Key Economic Indicators
| Indicator | Black | White | Context |
|---|
| Median net worth (Boston) | $8 | $247,500 | Non-immigrant Black vs. white |
| City contracts to Black-owned firms | 0.4% | — | Of $2.1B (5 years) |
| Pandemic unemployment filings (MA) | 15.2% | 7.0% | Peak period |
Key Terms & Definitions
- Reparations: Process to repair group harms through restitution, compensation, rehabilitation, satisfaction, and non-repetition.
- Redlining: HOLC/FHA practice grading areas to restrict credit, often by race.
- Thirdspace: Shared communal places shaping cultural narratives and belonging.
- School-to-prison pipeline: Exclusionary discipline contributing to justice system involvement.
- Social Vulnerability Index (SVI): CDC measure of community disaster vulnerability (0–1).
Action Items / Next Steps
- Establish local reparations structures aligned with NAARC criteria; support H.R. 40.

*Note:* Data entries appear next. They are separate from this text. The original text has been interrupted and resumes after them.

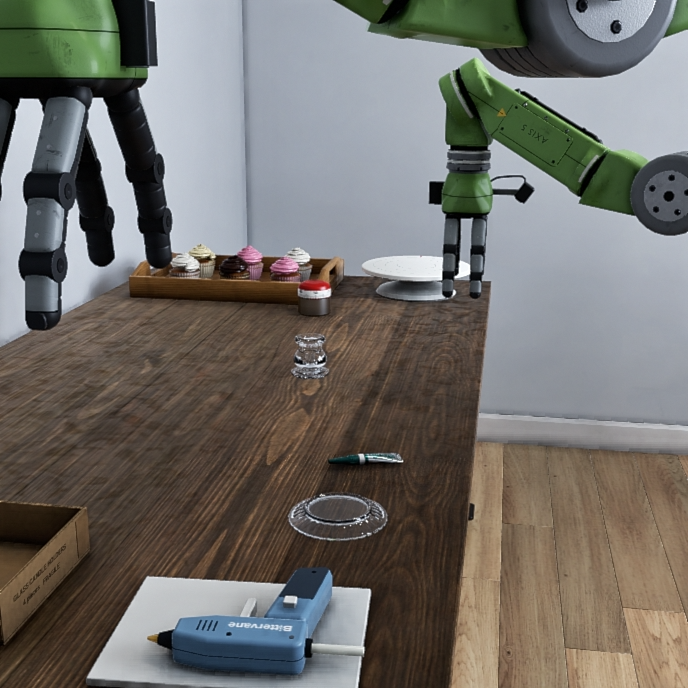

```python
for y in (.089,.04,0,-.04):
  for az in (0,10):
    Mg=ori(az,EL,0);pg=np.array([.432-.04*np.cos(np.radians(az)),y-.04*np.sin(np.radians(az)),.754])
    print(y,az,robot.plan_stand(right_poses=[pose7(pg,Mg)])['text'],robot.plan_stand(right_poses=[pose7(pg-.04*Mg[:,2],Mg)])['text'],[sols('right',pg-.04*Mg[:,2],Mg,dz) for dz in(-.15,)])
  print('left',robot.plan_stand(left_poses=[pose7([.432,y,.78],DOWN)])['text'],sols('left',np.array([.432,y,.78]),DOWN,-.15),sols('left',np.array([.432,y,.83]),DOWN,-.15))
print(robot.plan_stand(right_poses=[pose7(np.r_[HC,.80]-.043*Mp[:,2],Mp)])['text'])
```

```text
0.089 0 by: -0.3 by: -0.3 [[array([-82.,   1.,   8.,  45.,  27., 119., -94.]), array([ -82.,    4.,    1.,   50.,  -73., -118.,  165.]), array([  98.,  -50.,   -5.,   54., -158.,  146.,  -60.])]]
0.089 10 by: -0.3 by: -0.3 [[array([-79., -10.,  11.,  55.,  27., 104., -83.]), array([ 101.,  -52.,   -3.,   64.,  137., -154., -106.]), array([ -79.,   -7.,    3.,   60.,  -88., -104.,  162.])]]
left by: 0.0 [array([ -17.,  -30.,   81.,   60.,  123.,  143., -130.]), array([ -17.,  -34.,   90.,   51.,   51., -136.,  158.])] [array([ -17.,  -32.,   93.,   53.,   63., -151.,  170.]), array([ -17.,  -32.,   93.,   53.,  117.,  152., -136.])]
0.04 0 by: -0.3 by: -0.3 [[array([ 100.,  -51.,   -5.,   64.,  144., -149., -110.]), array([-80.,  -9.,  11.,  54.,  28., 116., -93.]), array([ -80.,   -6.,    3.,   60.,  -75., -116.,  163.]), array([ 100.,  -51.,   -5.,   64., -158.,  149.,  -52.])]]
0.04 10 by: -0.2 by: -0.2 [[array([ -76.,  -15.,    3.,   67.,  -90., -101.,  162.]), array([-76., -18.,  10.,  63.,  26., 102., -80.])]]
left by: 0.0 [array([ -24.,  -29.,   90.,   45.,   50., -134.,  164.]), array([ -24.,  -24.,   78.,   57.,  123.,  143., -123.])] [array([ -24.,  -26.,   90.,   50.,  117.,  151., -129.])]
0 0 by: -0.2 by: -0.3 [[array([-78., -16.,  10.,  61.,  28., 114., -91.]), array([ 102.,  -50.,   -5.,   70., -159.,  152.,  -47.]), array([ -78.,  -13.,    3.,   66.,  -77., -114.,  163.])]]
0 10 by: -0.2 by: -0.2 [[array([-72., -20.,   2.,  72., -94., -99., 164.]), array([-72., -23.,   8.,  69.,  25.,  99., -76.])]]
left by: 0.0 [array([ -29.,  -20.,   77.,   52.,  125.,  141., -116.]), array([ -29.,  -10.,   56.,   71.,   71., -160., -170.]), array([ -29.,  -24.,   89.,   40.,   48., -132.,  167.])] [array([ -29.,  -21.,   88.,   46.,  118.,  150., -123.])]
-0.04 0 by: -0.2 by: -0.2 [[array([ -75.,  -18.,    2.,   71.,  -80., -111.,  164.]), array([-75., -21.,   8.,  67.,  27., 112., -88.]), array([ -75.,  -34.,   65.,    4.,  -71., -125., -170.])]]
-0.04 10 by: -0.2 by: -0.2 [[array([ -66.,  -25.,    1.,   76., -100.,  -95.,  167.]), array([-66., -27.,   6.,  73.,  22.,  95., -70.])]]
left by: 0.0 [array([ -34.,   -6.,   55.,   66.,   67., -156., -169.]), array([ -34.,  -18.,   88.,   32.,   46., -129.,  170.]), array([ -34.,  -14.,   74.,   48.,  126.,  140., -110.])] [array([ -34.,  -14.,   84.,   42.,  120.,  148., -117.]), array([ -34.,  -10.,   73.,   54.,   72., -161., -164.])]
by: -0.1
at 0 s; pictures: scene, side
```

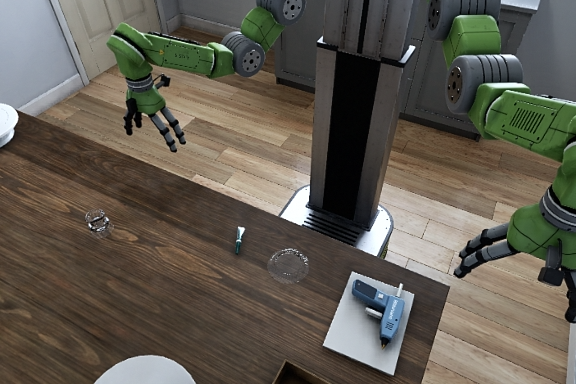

- Culture & Symbols: Rename spaces tied to slavery; expand monuments and inclusive curation; equitably fund Black-led arts.
- Housing: Enforce fair housing; expand family-sized affordable units; use 40B/40R strategically; curb displacement.
- Transportation: Prioritize bus rapid transit, frequency, and fare equity in underserved areas; integrate land-use and climate resilience.
- Education: Fully implement Student Opportunity Act; expand wraparound supports; diversify teachers; reform discipline; redesign admissions with equity.
- Criminal Legal System: Increase transparency and accountability; diversify force; expand expungement; reform CORI impacts; reinvest cannabis revenues in harmed communities.
- Health: Target investments in high-SVI neighborhoods; expand culturally responsive care; address environmental burdens and food access.
- Income & Wealth: Increase city contracting with Black-owned firms; capital access for Black entrepreneurs; targeted cash and asset-building programs.